Hayek distingue tra un ordine teleocratico e uno nomocratico. Il primo appartiene a quello che possiamo definire “il campo della socialdemocrazia o del socialismo” (1): si tratta di un ordine in cui il diritto deve garantire la realizzazione di obiettivi di natura collettiva e dal contenuto determinato (il loro contenuto può essere sociale, culturale, di classe ed è per questo che Hayek parla di ordine materiale). L’ordine teleocratico fissa degli obiettivi collettivi uniformi (nel senso che lo stesso obiettivo deve valere per tutti), poiché discendono da una più generale visione di ciò che si ritiene essere giusto per tutti gli individui di una determinata società. Ciò che quindi deve garantire il diritto sono delle finalità che traggono la loro ragion d’essere dall’esistenza di un ordine collettivo. Questo ordine collettivo presuppone la determinazione di specifici obiettivi sociali da realizzare e segnala contemporaneamente la possibilità stessa di costruire o disegnare una società secondo un ideale preciso.
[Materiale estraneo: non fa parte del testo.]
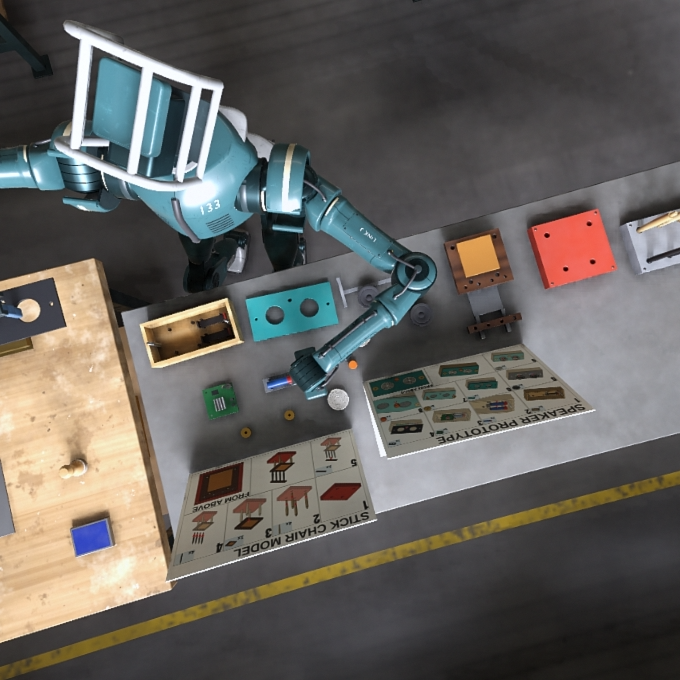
Al contrario, l’ordine nomocratico o liberale pone una cornice giuridica il cui contenuto non è concreto (come nel caso dell’ordine teleocratico), ma astratto. Hayek parla di ordine astratto proprio perché la cornice giuridica posta dallo Stato di diritto deve garantire l’astratta libertà negativa del singolo individuo. In altre parole, scopo del diritto non è più quello di realizzare degli obiettivi specifici e concreti che valgano per la società nella sua interezza (come per esempio la giustizia sociale che Hayek disdegnava), ma quello di garantire ai singoli individui la sola possibilità di realizzare i loro scopi personali, il cui contenuto non viene determinato da nessuno, ad esclusione del singolo che agisce.
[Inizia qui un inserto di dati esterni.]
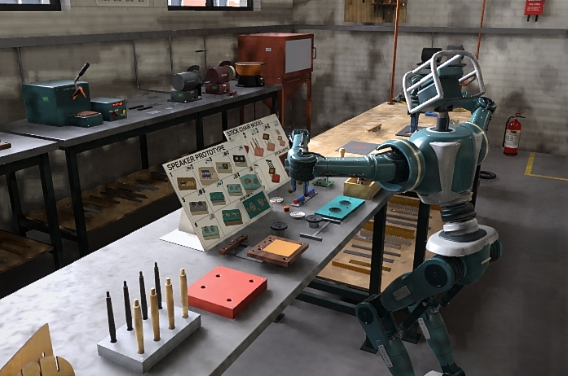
Questo “ripiegamento” del diritto sulla difesa della possibilità della realizzazione personale, che prescinde da qualsiasi tipo di visione politica positiva (“positiva” nel senso di “dotata di contenuto concreto”), è motivata da quelli che Hayek definisce i limiti posti alla conoscenza umana: soltanto l’individuo può sapere cosa è bene per se stesso, mentre in nessun caso può sapere cosa è bene per una società nel suo complesso. Da questo “deficit gnoseologico” consegue che è impossibile disegnare, costruire una società ponendo degli ideali forti alla sua base. Non solo è impossibile, ma è anche frutto di un atteggiamento totalitario, secondo Hayek: nessuno può “imporre” all’individuo un modello di società. La libertà negativa del singolo consiste nell’assenza totale di impedimenti nel perseguimento dei suoi fini individuali.
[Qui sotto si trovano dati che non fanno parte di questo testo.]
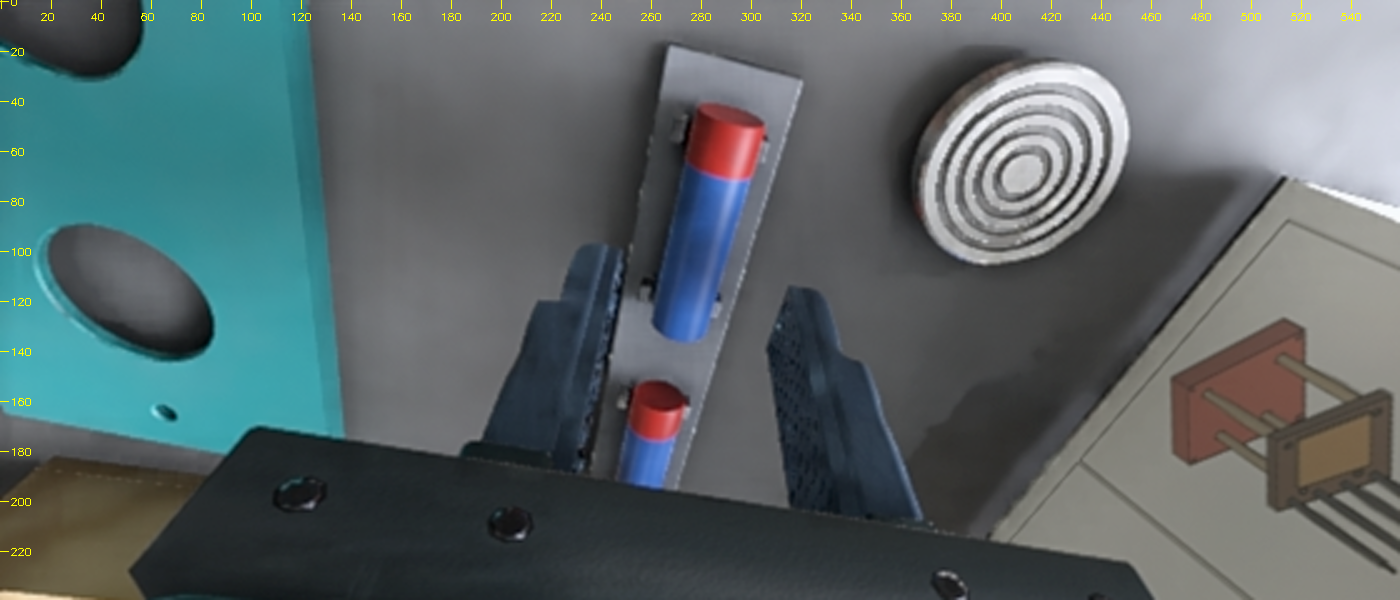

Ecco, pur non sapendo probabilmente nulla della teoria hayekiana dello Stato, oggi gran parte della sinistra sembra aver adottato il secondo modello di ordine, quello che difende l’astratta libertà negativa, proprio perché ha abdicato alla sua tradizionale capacità di disegnare la società, di immaginare un mondo in cui ciò che conta è innanzitutto la visione d’insieme, la determinazione di obiettivi sociali dal contenuto specifico che valgano per il corpo collettivo nella sua interezza. Oggiquesta sinistra si prodiga nella difesa di un ordine astratto, perorando il concetto di meritocrazia, sventolando la retorica dell’eccellenza “startuppara” come suo inalienabile vessillo. Il suo è un pensiero debole proprio perché finge di non difendere nessuna ideologia, quando a ben vedere fa spudoratamente il gioco di quello che dovrebbe essere il suo nemico: un diritto che difende soltanto la causa di un individuo tanto astratto quanto inesistente, la sua capacità di autorealizzazione, prescindendo totalmente dalla concretezza del contesto reale in cui questa realizzazione dovrebbe darsi (e solitamente non si dà, se le condizioni di partenza non sono quelle di un/a figlio/figlia di papà con tanti dindini) .
Il grottesco fronte anti-sovranista “calendiano” – ultimo parto mal riuscito della retorica della fine della storia – è il secondo riflesso di questa impostazione “anti-costruttivistica”. L’insostenibile distorsione del concetto di sovranità popolare (che di per sé non significa altro che “autodeterminazione di un popolo”), trasformata in “difesa del primato nazionale, della razza o dell’etnia”, è una menzogna figlia della rinuncia a qualsiasi desiderio di progettazione collettiva. Questa sinistra ha sacrificato se stessa sull’altare di un determinismo storico che postulava l’impossibilità di imprimere una direzione alle vicende umane dopo il fatidico 1989.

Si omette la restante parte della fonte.